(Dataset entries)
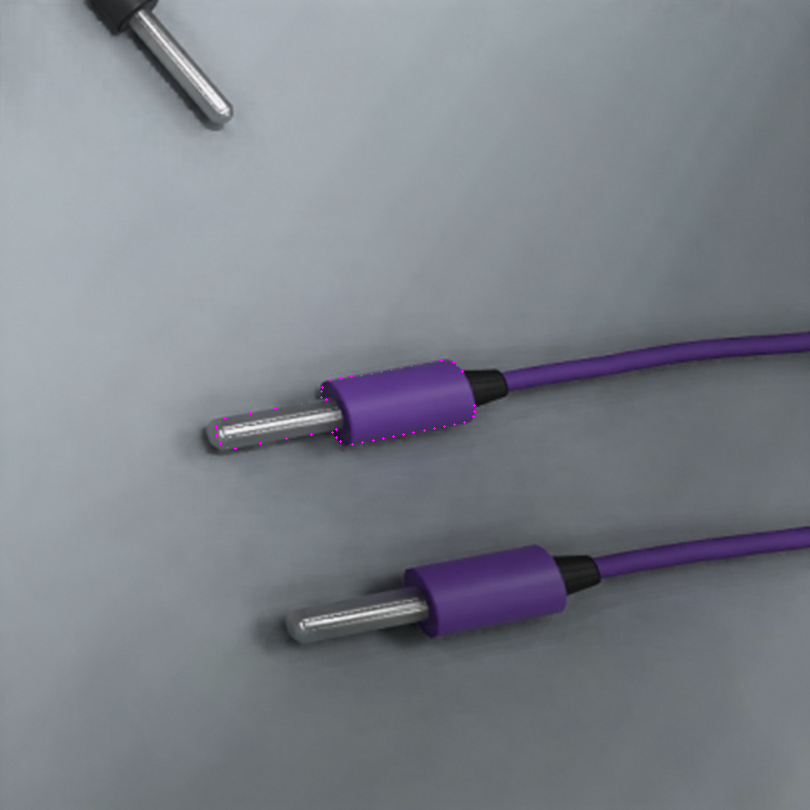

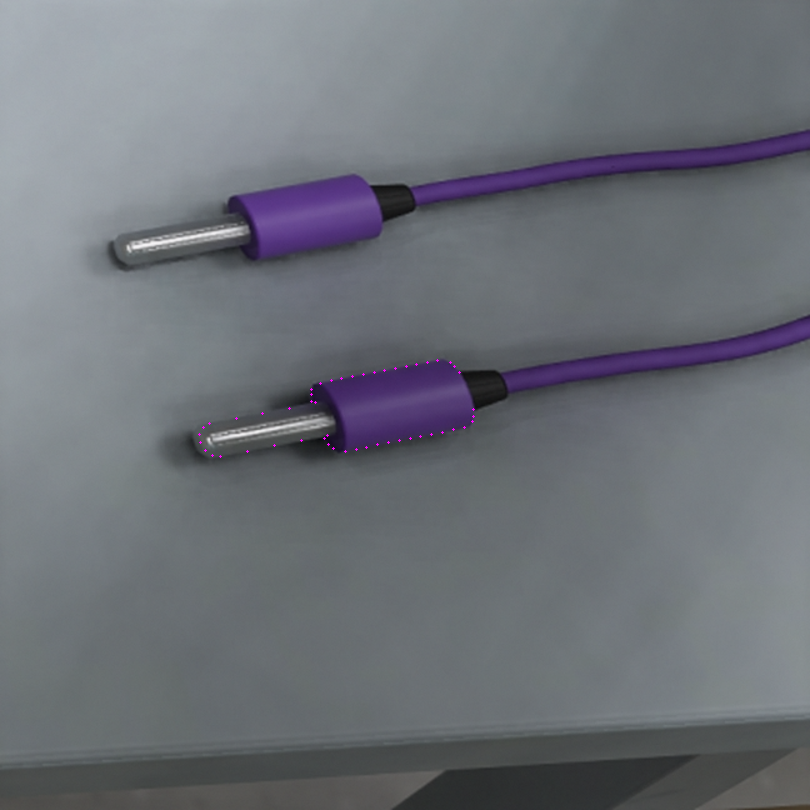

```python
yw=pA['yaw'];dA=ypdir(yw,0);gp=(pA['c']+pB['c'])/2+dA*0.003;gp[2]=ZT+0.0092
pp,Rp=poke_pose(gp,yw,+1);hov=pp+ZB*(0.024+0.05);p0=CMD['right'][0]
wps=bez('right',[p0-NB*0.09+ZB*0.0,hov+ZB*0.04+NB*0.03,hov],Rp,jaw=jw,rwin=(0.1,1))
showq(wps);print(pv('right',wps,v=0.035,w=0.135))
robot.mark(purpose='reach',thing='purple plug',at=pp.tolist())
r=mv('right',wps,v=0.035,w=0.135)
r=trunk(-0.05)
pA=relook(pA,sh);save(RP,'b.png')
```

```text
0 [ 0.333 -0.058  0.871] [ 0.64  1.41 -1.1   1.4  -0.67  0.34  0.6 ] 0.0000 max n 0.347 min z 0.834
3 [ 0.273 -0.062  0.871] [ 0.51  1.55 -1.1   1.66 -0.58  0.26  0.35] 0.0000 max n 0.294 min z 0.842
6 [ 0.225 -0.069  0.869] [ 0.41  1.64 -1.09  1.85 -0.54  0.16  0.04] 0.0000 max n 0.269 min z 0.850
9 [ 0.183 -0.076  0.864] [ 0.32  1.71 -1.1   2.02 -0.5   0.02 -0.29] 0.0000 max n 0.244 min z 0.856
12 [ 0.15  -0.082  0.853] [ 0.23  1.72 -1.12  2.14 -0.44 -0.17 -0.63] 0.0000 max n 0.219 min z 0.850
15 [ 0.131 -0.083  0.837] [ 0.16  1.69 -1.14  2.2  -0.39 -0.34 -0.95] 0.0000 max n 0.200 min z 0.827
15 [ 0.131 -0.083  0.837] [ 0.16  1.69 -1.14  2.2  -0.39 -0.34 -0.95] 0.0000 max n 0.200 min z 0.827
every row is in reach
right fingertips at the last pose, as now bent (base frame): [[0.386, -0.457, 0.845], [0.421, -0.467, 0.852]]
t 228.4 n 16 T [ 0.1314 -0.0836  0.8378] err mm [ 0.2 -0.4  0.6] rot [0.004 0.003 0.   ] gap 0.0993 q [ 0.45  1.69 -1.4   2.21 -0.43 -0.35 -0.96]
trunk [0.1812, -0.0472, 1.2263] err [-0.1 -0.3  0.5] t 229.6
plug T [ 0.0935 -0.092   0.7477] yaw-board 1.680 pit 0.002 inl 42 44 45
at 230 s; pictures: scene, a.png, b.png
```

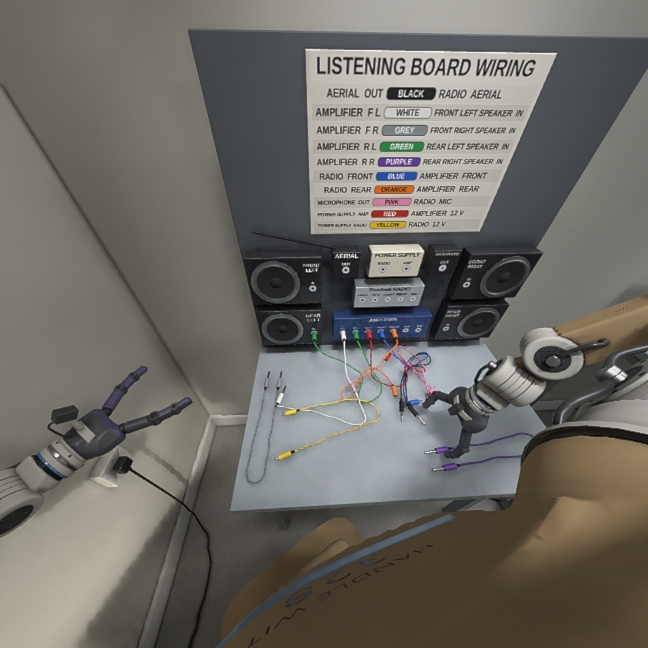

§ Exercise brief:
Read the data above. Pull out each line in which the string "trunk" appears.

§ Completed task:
r=trunk(-0.05)
trunk [0.1812, -0.0472, 1.2263] err [-0.1 -0.3  0.5] t 229.6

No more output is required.